Gerhard Richter, ovvero per una pittura elevata al cubo

Gerhard Richter: Betty, 1988
Mi precipito all'ultimo giorno disponibile per vedere la fantastica retrospettiva, "Panorama", che il Centre Pompidou di Parigi ha dedicato ad un riconosciuto maestro di quella corrente definita "iperrealismo": Gerhard Richter. Anche se il maestro tedesco dichiara di " non appartenere ad alcun sistema, tendenza, programma; né di avere programmi, stile o pretese", il termine di "iperrealismo" sembra calzare a pennello alle sue opere, almeno a quella fase in cui è proprio evidente non il desiderio di emulare la realtà, ma di superarla, rendendo il quadro più vero del vero, più reale del reale. Sfido chiunque a confrontare la foto da cui egli parte per compiere il ritratto di nuca di sua figlia Betty con il quadro ultimato e a non dubitare almeno per un attimo che questo costituisca una gigantografia dell'originale. Invece no: siamo sempre di fronte ad una copia, il ritratto, che in questo caso non ha come modello la realtà, bensì un'altra copia della realtà, la fotografia.

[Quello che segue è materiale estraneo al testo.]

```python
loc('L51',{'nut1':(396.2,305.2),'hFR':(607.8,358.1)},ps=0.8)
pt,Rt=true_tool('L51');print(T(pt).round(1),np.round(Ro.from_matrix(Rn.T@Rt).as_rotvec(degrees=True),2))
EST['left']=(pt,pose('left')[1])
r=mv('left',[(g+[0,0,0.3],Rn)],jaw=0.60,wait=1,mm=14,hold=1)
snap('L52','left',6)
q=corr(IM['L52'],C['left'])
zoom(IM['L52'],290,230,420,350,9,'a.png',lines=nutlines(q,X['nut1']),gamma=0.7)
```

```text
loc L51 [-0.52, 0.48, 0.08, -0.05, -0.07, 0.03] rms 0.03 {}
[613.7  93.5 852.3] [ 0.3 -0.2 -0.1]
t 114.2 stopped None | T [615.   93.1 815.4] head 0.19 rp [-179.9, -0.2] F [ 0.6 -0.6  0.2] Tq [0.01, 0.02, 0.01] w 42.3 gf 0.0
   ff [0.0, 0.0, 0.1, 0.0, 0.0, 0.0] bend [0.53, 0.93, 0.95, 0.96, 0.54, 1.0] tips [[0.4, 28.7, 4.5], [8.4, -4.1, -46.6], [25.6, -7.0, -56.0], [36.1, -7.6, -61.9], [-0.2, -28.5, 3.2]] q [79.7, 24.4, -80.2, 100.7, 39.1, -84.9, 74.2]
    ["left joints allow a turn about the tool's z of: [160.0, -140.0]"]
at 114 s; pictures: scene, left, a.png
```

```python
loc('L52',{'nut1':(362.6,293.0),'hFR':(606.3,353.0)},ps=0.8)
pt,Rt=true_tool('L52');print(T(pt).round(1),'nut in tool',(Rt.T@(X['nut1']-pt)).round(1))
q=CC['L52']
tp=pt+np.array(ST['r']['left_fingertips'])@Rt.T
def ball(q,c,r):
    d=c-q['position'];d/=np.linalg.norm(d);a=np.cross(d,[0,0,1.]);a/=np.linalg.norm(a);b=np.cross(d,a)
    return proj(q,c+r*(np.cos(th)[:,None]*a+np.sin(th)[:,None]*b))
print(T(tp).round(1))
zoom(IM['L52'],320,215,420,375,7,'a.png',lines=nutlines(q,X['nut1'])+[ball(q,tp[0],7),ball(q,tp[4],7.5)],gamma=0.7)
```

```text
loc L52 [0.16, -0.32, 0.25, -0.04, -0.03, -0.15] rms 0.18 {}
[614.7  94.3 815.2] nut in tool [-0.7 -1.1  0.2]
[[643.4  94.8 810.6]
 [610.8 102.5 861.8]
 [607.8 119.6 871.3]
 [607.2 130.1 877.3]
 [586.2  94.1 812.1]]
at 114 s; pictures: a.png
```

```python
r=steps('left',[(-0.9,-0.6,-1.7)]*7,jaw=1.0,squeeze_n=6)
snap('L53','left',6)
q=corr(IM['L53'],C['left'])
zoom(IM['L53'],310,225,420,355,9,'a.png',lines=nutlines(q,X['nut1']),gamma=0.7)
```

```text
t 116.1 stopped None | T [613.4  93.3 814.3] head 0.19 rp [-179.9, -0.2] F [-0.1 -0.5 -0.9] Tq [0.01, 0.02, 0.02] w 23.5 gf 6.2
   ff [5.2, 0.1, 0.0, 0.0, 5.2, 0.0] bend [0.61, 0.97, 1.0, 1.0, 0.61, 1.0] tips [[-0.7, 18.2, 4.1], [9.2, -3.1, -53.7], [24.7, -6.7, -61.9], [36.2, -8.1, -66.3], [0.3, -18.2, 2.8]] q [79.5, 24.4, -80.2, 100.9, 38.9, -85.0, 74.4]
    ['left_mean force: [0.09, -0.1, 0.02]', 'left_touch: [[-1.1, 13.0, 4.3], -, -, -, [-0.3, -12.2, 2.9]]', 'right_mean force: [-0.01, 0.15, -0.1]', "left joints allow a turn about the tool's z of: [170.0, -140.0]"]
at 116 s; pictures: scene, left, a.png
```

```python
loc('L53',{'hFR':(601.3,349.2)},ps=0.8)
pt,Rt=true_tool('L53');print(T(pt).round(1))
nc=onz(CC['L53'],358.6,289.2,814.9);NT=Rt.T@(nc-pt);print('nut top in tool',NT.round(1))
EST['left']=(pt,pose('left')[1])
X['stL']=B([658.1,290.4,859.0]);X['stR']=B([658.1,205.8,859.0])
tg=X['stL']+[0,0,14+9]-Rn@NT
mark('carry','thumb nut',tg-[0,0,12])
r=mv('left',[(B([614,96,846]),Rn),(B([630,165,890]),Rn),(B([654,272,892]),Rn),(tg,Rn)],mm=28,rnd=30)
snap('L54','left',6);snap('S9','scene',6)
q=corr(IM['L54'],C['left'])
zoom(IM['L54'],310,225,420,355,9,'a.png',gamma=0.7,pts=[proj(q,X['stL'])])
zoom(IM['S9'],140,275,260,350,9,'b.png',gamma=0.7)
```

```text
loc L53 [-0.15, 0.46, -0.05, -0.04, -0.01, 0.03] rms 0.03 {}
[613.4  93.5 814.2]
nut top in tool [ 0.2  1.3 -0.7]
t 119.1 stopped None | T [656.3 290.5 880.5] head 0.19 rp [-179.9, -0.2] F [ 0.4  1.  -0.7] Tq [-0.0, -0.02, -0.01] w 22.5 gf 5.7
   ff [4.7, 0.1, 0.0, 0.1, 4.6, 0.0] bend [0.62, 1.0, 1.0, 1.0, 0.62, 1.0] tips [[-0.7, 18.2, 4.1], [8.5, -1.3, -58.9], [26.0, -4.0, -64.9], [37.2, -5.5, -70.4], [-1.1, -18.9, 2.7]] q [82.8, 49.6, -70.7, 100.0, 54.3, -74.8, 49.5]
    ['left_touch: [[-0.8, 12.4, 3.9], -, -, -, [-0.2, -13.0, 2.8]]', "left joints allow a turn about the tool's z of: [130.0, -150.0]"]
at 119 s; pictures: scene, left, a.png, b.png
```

Si tratta quindi di un'operazione di pittura elevata al cubo (prendo in prestito il termine da Calvino che lo aveva utilizzato in riferimento alla letteratura), cioè di pittura che rappresenta non più la realtà ma una copia di essa. Mi viene da chiedere se il movimento sia circolare, se cioè il passaggio realtà-fotografia-ritratto, sia un movimento per ritornare al punto da cui si era partiti, oppure no, se sia un movimento teso a dimenticare quello da cui eravamo partiti, la realtà. Opterei per la seconda opzione: il quadro cioè vuole superare la realtà, proprio perché vuole sostituirsi ad essa, con tutto il rischio che questo comporta. Il rischio cioè di scambiare il quadro per la realtà, dimenticando quest'ultima. Un po' come la realtà virtuale, the world wide web, non è la realtà reale.
In questo senso, credo che Richter sia un artista più che mai contemporaneo; mentre le sue prove di tipo astratto, sanno di maniera, di desiderio di confrontarsi con stili totalmente opposti al suo per misurane la riuscita, o più semplicemente per "fare cassa".